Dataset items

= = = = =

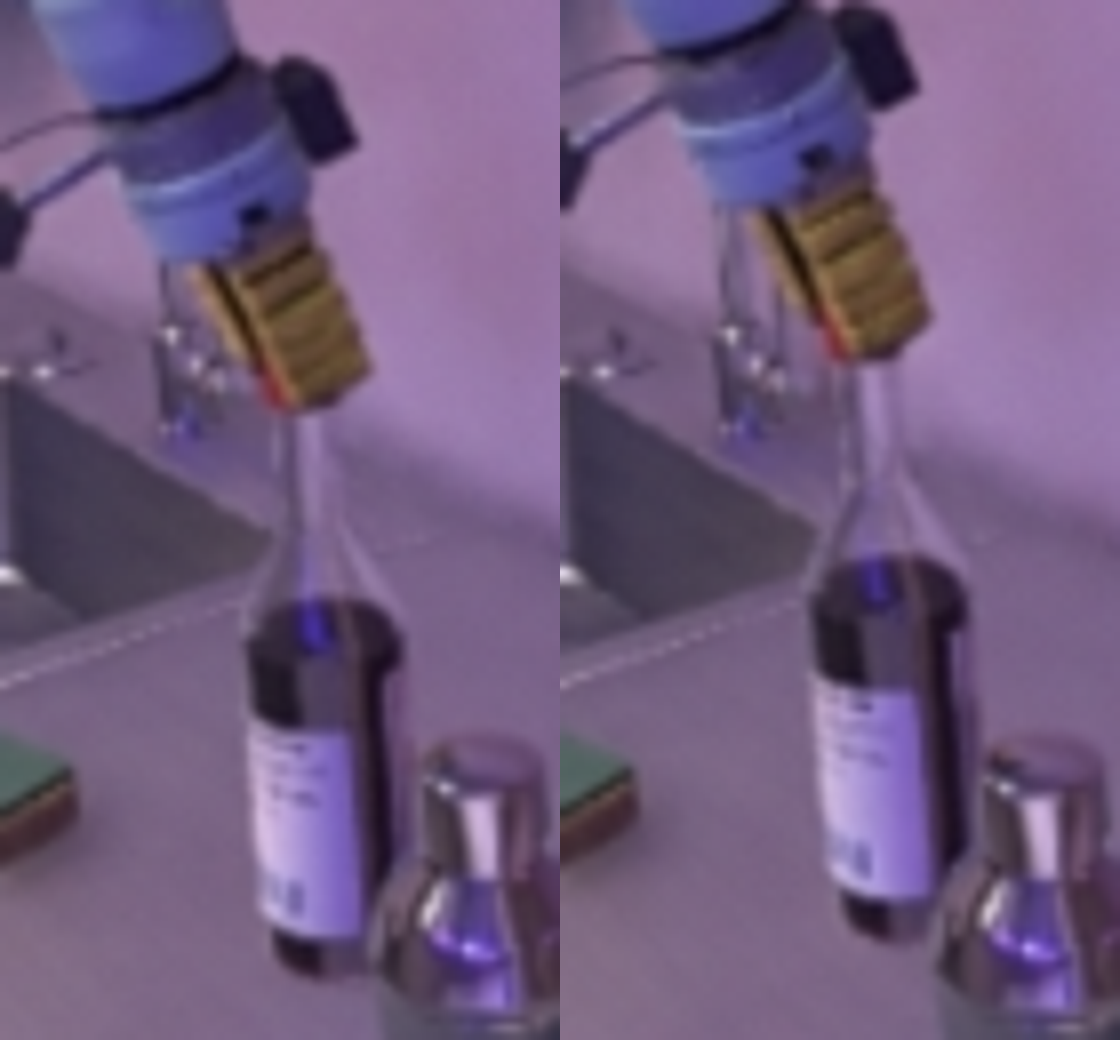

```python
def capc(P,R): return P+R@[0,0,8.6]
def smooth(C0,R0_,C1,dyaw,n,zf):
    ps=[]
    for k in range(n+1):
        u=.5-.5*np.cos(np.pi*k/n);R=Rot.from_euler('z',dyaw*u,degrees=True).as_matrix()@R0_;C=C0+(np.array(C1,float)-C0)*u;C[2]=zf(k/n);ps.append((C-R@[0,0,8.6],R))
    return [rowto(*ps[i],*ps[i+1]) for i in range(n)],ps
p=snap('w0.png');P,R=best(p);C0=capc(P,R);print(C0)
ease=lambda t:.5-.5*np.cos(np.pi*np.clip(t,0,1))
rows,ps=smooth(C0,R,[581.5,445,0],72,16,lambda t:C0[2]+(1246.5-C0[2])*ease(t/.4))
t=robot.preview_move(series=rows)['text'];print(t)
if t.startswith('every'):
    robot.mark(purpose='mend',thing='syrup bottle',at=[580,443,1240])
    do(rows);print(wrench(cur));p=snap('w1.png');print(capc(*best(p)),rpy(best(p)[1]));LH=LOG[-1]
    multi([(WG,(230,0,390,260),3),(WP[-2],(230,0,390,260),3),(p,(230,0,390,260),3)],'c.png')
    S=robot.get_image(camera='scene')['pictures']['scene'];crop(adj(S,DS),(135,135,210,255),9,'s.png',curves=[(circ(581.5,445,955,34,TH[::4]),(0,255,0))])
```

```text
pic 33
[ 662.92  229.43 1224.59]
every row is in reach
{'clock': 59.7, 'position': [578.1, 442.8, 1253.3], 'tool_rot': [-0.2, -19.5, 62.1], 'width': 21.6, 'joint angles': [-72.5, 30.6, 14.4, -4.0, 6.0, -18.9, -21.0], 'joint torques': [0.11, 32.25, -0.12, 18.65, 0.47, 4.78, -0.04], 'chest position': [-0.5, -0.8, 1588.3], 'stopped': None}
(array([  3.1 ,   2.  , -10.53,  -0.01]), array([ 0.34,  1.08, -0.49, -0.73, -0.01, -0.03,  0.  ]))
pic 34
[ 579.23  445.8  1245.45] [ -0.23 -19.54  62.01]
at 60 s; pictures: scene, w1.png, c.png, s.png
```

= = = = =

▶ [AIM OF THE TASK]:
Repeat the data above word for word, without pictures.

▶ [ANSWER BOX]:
```python
def capc(P,R): return P+R@[0,0,8.6]
def smooth(C0,R0_,C1,dyaw,n,zf):
    ps=[]
    for k in range(n+1):
        u=.5-.5*np.cos(np.pi*k/n);R=Rot.from_euler('z',dyaw*u,degrees=True).as_matrix()@R0_;C=C0+(np.array(C1,float)-C0)*u;C[2]=zf(k/n);ps.append((C-R@[0,0,8.6],R))
    return [rowto(*ps[i],*ps[i+1]) for i in range(n)],ps
p=snap('w0.png');P,R=best(p);C0=capc(P,R);print(C0)
ease=lambda t:.5-.5*np.cos(np.pi*np.clip(t,0,1))
rows,ps=smooth(C0,R,[581.5,445,0],72,16,lambda t:C0[2]+(1246.5-C0[2])*ease(t/.4))
t=robot.preview_move(series=rows)['text'];print(t)
if t.startswith('every'):
    robot.mark(purpose='mend',thing='syrup bottle',at=[580,443,1240])
    do(rows);print(wrench(cur));p=snap('w1.png');print(capc(*best(p)),rpy(best(p)[1]));LH=LOG[-1]
    multi([(WG,(230,0,390,260),3),(WP[-2],(230,0,390,260),3),(p,(230,0,390,260),3)],'c.png')
    S=robot.get_image(camera='scene')['pictures']['scene'];crop(adj(S,DS),(135,135,210,255),9,'s.png',curves=[(circ(581.5,445,955,34,TH[::4]),(0,255,0))])
```

```text
pic 33
[ 662.92  229.43 1224.59]
every row is in reach
{'clock': 59.7, 'position': [578.1, 442.8, 1253.3], 'tool_rot': [-0.2, -19.5, 62.1], 'width': 21.6, 'joint angles': [-72.5, 30.6, 14.4, -4.0, 6.0, -18.9, -21.0], 'joint torques': [0.11, 32.25, -0.12, 18.65, 0.47, 4.78, -0.04], 'chest position': [-0.5, -0.8, 1588.3], 'stopped': None}
(array([  3.1 ,   2.  , -10.53,  -0.01]), array([ 0.34,  1.08, -0.49, -0.73, -0.01, -0.03,  0.  ]))
pic 34
[ 579.23  445.8  1245.45] [ -0.23 -19.54  62.01]
at 60 s; pictures: scene, w1.png, c.png, s.png
```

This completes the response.